Today the name of this blog changes from SLIGHTLY FRAMOUS to JANET ON THE PLANET.
Why? Because the former is perhaps a little too subtle, and has been leading to some misinterpretations.
The new name is a name Janet used to sign herself, not to everybody she corresponded with I guess, but she used it when she wrote to me, and the copy above is taken from a fax she sent once.
I had been saving the expression 'Janet on the Planet' in case I ever got around to writing a memoir about my life with (and without) Janet Frame.
Just the other day while visiting Wellington, I was spending some time with my chum Roger Steele of Steele Roberts publishing, and he was the latest in a long line of people to ask whether I was working on a memoir.
No, I said, but I have got a blog.
I realised then that this blog is probably as close as I'll get in the meantime, to making a first pass at a memoir, so why not give it a name I like better, and one that Janet herself invented.
1 comment:
I've had a query from Lili M, who wants to know: "What do you think Janet Frame meant with that expression? Do you have a good idea, or can you only guess? During what period of time did Janet Frame use this expression? Hope you don't mind the interrogation."
Janet Frame was a poet, Lili, and poets generally have a tendency to rhyme (as well as their facility for imaginative thought, for metaphor, etc). "Planet" is one of the few rhymes for "Janet". (Others are, 'gannet', 'pomegranate', and 'granite'. And of course there is the famous song "Dammit Janet", but that's not a true rhyme.)
Other than noting the word play, I can only guess, as can anyone else, 'why' people choose to represent themselves in varying ways. For instance your own online nickname, I suppose it 'means' something, or maybe it is just a name.

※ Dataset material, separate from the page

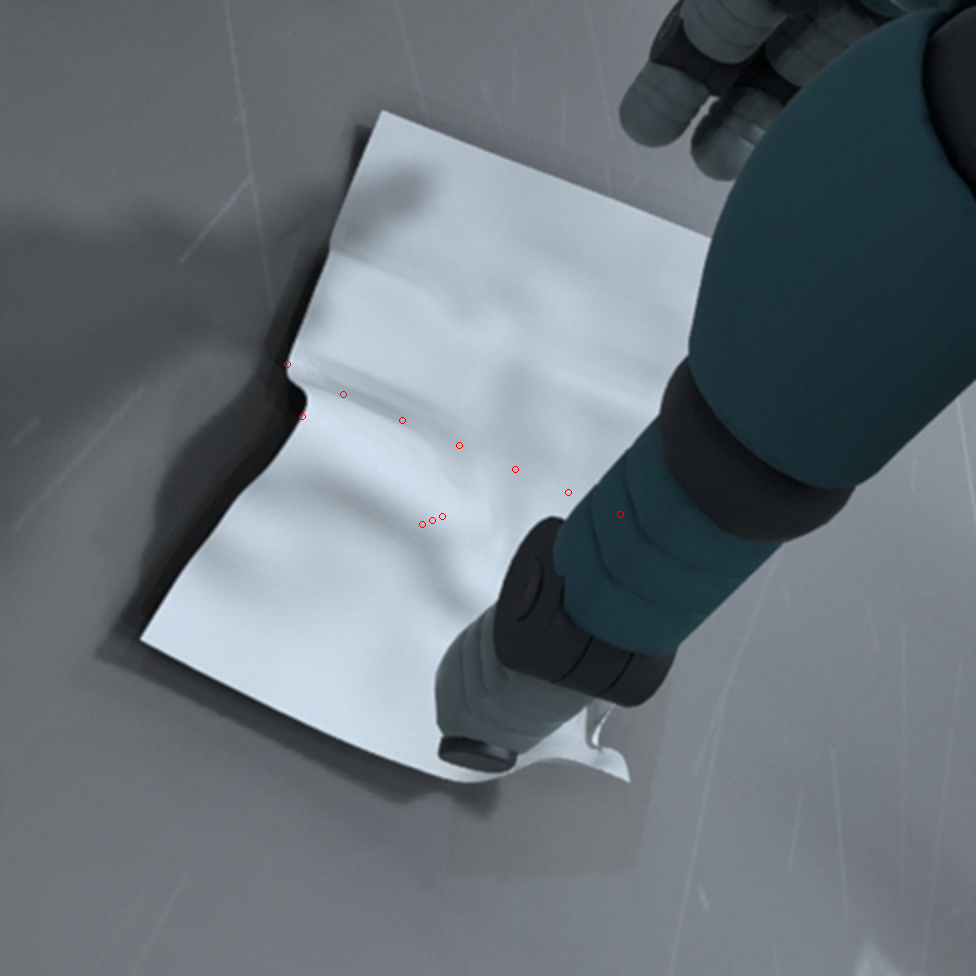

Janet sent me this fax when I had got a new fax machine and we were testing the connection, so it was just an exchange of "hi" "testing" "hi again" sort of messages, this one being "hi again" and with the playful sign-off such as one does with close friends. By the phone numbers I can date it to the late 1990s. If I were to guess, I'd say that "on the planet" (alive) would be contrasted with the alternative (no longer on the planet, ie dead) which was a prominent theme of her life throughout the mid and late 1990s. Janet was very aware of having escaped a death sentence a few years earlier when she was diagnosed with ovarian cancer and "given" only a few months to live. When after successful surgery she survived, she was tremendously affected by the reprieve, and aware of having evaded the grim reaper. I do think "on the planet" might refer to that special gratitude she had to be still alive. Or maybe she was aware that she was creating an archive that would be still around when she was no longer on the planet to answer the questions herself.